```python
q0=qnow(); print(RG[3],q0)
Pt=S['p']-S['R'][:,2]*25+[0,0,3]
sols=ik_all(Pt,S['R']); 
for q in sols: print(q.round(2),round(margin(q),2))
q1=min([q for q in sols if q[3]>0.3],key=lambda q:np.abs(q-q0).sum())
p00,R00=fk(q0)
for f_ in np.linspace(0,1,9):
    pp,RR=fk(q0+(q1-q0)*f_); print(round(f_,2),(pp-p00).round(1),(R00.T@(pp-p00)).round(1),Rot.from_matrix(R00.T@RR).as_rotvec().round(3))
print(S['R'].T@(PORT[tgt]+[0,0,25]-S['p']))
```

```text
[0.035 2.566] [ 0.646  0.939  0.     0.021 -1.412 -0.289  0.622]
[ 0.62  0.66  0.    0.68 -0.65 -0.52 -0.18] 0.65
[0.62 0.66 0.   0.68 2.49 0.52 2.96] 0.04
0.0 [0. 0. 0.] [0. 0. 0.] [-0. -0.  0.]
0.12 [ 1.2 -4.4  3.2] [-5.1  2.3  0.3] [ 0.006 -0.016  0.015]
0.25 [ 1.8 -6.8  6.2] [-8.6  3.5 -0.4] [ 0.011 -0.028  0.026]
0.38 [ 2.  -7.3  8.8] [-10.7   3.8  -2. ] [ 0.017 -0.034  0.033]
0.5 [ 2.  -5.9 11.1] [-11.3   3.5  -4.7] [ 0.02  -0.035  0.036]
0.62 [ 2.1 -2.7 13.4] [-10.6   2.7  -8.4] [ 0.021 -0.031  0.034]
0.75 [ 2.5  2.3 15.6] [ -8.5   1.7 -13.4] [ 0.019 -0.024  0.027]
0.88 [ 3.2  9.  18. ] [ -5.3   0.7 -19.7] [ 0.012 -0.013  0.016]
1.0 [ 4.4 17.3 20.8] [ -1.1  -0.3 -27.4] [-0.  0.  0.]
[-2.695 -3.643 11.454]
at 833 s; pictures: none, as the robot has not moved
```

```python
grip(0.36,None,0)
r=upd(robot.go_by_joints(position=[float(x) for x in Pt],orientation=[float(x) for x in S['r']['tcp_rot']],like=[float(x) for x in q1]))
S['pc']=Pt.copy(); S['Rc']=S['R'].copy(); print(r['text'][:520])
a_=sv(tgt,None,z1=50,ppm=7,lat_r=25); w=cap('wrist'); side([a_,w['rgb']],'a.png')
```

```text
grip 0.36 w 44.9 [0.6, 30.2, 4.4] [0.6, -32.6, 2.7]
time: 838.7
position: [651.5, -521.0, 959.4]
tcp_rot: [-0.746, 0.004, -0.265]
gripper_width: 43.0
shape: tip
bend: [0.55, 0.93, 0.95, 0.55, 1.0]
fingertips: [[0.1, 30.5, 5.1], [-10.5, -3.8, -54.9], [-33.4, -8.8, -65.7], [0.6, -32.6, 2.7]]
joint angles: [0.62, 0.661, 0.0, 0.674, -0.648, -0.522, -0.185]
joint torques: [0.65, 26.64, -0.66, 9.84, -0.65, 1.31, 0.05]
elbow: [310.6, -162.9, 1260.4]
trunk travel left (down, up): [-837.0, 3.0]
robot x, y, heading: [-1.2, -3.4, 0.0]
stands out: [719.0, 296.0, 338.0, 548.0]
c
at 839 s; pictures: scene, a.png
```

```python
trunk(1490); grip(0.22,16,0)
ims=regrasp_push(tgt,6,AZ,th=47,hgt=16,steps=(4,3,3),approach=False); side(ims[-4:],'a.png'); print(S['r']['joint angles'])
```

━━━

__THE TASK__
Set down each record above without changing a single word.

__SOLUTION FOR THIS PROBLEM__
```python
q0=qnow(); print(RG[3],q0)
Pt=S['p']-S['R'][:,2]*25+[0,0,3]
sols=ik_all(Pt,S['R']); 
for q in sols: print(q.round(2),round(margin(q),2))
q1=min([q for q in sols if q[3]>0.3],key=lambda q:np.abs(q-q0).sum())
p00,R00=fk(q0)
for f_ in np.linspace(0,1,9):
    pp,RR=fk(q0+(q1-q0)*f_); print(round(f_,2),(pp-p00).round(1),(R00.T@(pp-p00)).round(1),Rot.from_matrix(R00.T@RR).as_rotvec().round(3))
print(S['R'].T@(PORT[tgt]+[0,0,25]-S['p']))
```

```text
[0.035 2.566] [ 0.646  0.939  0.     0.021 -1.412 -0.289  0.622]
[ 0.62  0.66  0.    0.68 -0.65 -0.52 -0.18] 0.65
[0.62 0.66 0.   0.68 2.49 0.52 2.96] 0.04
0.0 [0. 0. 0.] [0. 0. 0.] [-0. -0.  0.]
0.12 [ 1.2 -4.4  3.2] [-5.1  2.3  0.3] [ 0.006 -0.016  0.015]
0.25 [ 1.8 -6.8  6.2] [-8.6  3.5 -0.4] [ 0.011 -0.028  0.026]
0.38 [ 2.  -7.3  8.8] [-10.7   3.8  -2. ] [ 0.017 -0.034  0.033]
0.5 [ 2.  -5.9 11.1] [-11.3   3.5  -4.7] [ 0.02  -0.035  0.036]
0.62 [ 2.1 -2.7 13.4] [-10.6   2.7  -8.4] [ 0.021 -0.031  0.034]
0.75 [ 2.5  2.3 15.6] [ -8.5   1.7 -13.4] [ 0.019 -0.024  0.027]
0.88 [ 3.2  9.  18. ] [ -5.3   0.7 -19.7] [ 0.012 -0.013  0.016]
1.0 [ 4.4 17.3 20.8] [ -1.1  -0.3 -27.4] [-0.  0.  0.]
[-2.695 -3.643 11.454]
at 833 s; pictures: none, as the robot has not moved
```

```python
grip(0.36,None,0)
r=upd(robot.go_by_joints(position=[float(x) for x in Pt],orientation=[float(x) for x in S['r']['tcp_rot']],like=[float(x) for x in q1]))
S['pc']=Pt.copy(); S['Rc']=S['R'].copy(); print(r['text'][:520])
a_=sv(tgt,None,z1=50,ppm=7,lat_r=25); w=cap('wrist'); side([a_,w['rgb']],'a.png')
```

```text
grip 0.36 w 44.9 [0.6, 30.2, 4.4] [0.6, -32.6, 2.7]
time: 838.7
position: [651.5, -521.0, 959.4]
tcp_rot: [-0.746, 0.004, -0.265]
gripper_width: 43.0
shape: tip
bend: [0.55, 0.93, 0.95, 0.55, 1.0]
fingertips: [[0.1, 30.5, 5.1], [-10.5, -3.8, -54.9], [-33.4, -8.8, -65.7], [0.6, -32.6, 2.7]]
joint angles: [0.62, 0.661, 0.0, 0.674, -0.648, -0.522, -0.185]
joint torques: [0.65, 26.64, -0.66, 9.84, -0.65, 1.31, 0.05]
elbow: [310.6, -162.9, 1260.4]
trunk travel left (down, up): [-837.0, 3.0]
robot x, y, heading: [-1.2, -3.4, 0.0]
stands out: [719.0, 296.0, 338.0, 548.0]
c
at 839 s; pictures: scene, a.png
```

```python
trunk(1490); grip(0.22,16,0)
ims=regrasp_push(tgt,6,AZ,th=47,hgt=16,steps=(4,3,3),approach=False); side(ims[-4:],'a.png'); print(S['r']['joint angles'])
```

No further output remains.